Dati – Virata verso sud.
Questa settimana l’attenzione del mercato si è rapidamente spostata sulle possibilità e sull’entità di un rallentamento economico. In Europa, i Purchasing Managers’ Indices (PMIs) di giugno hanno sorpreso al ribasso, con valori appena sopra i 50 punti, rispetto ai 55+ punti di un mese fa. I prezzi più alti e le restrizioni dal lato dell’offerta stanno gradualmente influenzando le aspettative, provocando un rallentamento dei nuovi ordini e della domanda dei consumatori. Il nuovo piano sul gas della Germania potrebbe comportare un razionamento e un aumento dei prezzi, che si andrebbero ad aggiungere all’outlook negativo. I funzionari della Fed, inoltre, si sono mostrati più preoccupati per le possibilità di una recessione e le aspettative di inflazione degli Stati Uniti stanno iniziando a ridursi per la prima volta negli ultimi mesi. Secondo i nostri modelli interni, recentemente sono aumentate le probabilità di recessione, tuttavia queste presentano valori ampiamente inferiori rispetto a quanto prezzato dai mercati. Sulla base dell’andamento economico attuale, stimiamo al 60% la probabilità di recessione negli Stati Uniti nei prossimi due anni, contro il 95% implicito nei prezzi degli asset. Inoltre, i venti di coda derivanti dalle riaperture post-Covid comportano che, qualora si verifichi un rallentamento, questo sarebbe probabilmente più lieve rispetto a quanto accaduto storicamente in precedenza, con tassi di crescita che difficilmente scenderebbero in territorio negativo a lungo. Continuiamo a ritenere che gli spread creditizi siano ampi rispetto ai rischi effettivi che ci attendono e riconosciamo che, alla luce di un pricing più aggressivo relativamente al verificarsi di una recessione, selezionati mercati azionari ciclici inizino ora ad apparire interessanti.
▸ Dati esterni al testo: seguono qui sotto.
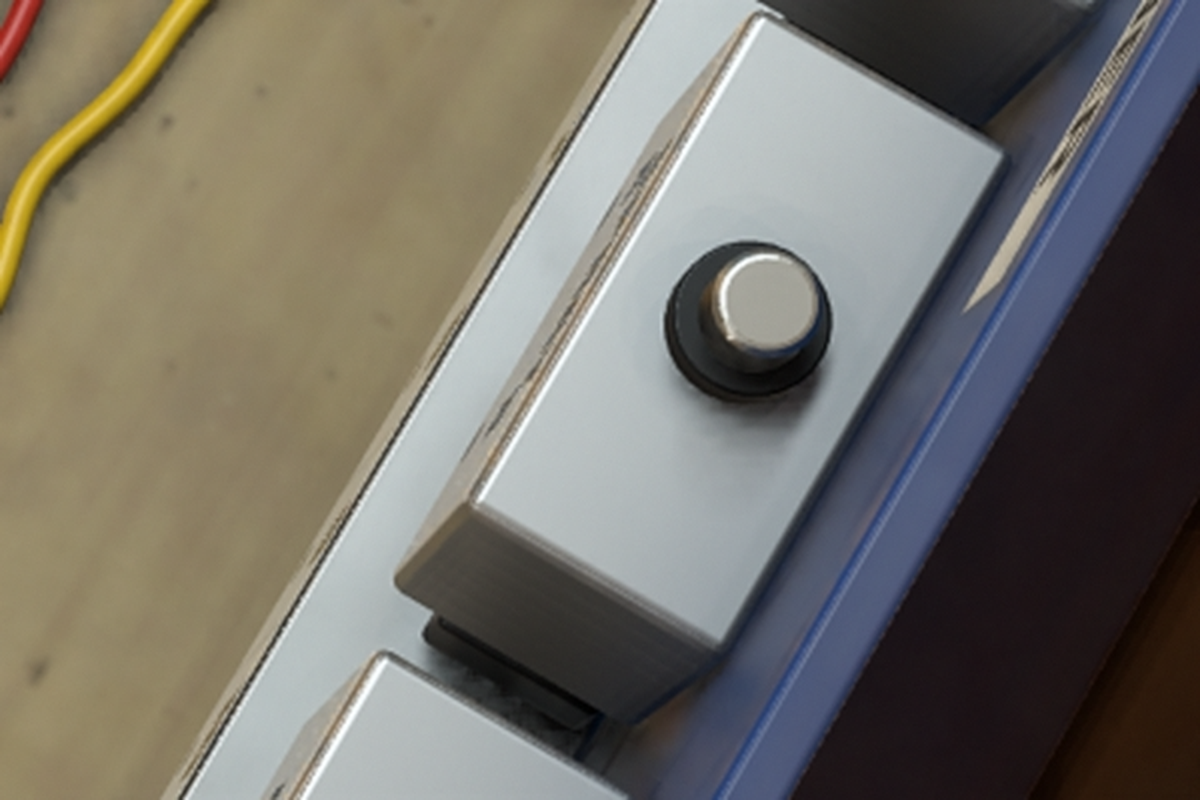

Tassi – Troppo relax per il 2023?
Nel corso della settimana, i mercati dei tassi si sono molto irrigiditi, a causa della tensione degli investitori nei confronti di crescenti probabilità di un rallentamento economico. I rendimenti dei Bund e dei Treasury a 10 anni sono tornati rispettivamente all’1,4% e al 3,1%, a 40 pb dai recenti picchi. I tassi front-end hanno seguito il movimento. La curva statunitense ora prezza un tasso terminale del 3,2%, rispetto al 3,8% di una settimana fa e una sua diminuzione nel 2023. Le curve europee, invece, prezzano un ciclo di rialzi più contenuto rispetto a una settimana fa, con un tasso terminale dell’1,9% ma inferiore rispetto ad un incremento di 150 pb nel 2022. Sebbene le banche centrali siano chiaramente più preoccupate per la crescita, gli alti livelli di inflazione rendono difficile un’inversione di marcia totale rispetto ad un atteggiamento hawkish. La testimonianza di Powell di fronte al Congresso americano questa settimana ha riconosciuto rischi economici più elevati, ma ha posto l’inflazione come priorità della Fed. La BCE ha assunto un atteggiamento più aggressivo a giugno e sarà difficile rivedere questa linea senza danneggiare la sua credibilità. Il tema della debolezza economica appare molto pressante per ipotizzare un riorientamento delle priorità delle banche centrali e i mercati potrebbero riporre eccessive speranze in un sostegno da parte delle banche centrali questa settimana. I dati sull’inflazione dell’UE di mercoledì saranno un importante punto di riferimento per il mercato e potrebbero aiutare i mercati a concentrarsi nuovamente sui rischi inflazionistici e sul rialzo dei tassi.